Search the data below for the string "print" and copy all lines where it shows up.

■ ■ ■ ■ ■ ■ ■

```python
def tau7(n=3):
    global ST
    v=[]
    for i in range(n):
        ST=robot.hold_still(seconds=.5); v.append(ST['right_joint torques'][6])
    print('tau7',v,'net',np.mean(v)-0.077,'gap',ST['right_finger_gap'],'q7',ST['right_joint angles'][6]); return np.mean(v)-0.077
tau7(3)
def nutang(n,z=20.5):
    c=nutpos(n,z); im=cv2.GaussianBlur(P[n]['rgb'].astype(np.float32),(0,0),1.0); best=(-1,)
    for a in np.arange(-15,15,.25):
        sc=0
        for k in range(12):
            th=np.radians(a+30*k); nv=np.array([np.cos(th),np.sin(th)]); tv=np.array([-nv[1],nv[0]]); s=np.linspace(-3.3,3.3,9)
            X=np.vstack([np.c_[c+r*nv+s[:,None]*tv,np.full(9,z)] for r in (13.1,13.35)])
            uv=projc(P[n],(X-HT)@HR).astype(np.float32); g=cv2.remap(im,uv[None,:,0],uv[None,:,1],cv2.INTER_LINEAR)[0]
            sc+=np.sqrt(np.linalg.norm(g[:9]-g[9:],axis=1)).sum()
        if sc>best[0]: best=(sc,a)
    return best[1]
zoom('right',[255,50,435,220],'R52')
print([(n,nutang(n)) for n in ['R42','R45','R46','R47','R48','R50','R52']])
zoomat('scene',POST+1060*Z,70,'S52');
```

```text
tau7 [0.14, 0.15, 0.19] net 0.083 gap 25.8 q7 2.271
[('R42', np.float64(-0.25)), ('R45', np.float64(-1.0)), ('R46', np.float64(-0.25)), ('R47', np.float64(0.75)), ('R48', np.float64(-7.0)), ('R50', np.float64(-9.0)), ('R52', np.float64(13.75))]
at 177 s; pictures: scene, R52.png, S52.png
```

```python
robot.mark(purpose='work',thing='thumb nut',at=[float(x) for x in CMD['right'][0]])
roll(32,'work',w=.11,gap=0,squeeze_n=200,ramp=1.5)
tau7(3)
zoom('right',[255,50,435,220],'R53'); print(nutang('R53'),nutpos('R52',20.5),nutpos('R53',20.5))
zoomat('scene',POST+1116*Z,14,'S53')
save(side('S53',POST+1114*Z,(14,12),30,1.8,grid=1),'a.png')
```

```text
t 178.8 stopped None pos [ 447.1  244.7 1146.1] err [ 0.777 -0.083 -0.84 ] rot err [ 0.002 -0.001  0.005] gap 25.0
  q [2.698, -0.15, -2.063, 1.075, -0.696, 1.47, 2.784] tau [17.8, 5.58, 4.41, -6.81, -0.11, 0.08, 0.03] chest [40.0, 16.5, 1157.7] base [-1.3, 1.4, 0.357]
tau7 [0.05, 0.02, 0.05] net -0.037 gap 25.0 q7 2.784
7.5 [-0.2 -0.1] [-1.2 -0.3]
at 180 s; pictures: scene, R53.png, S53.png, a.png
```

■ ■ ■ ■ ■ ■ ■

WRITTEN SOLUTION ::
    print('tau7',v,'net',np.mean(v)-0.077,'gap',ST['right_finger_gap'],'q7',ST['right_joint angles'][6]); return np.mean(v)-0.077
print([(n,nutang(n)) for n in ['R42','R45','R46','R47','R48','R50','R52']])
zoom('right',[255,50,435,220],'R53'); print(nutang('R53'),nutpos('R52',20.5),nutpos('R53',20.5))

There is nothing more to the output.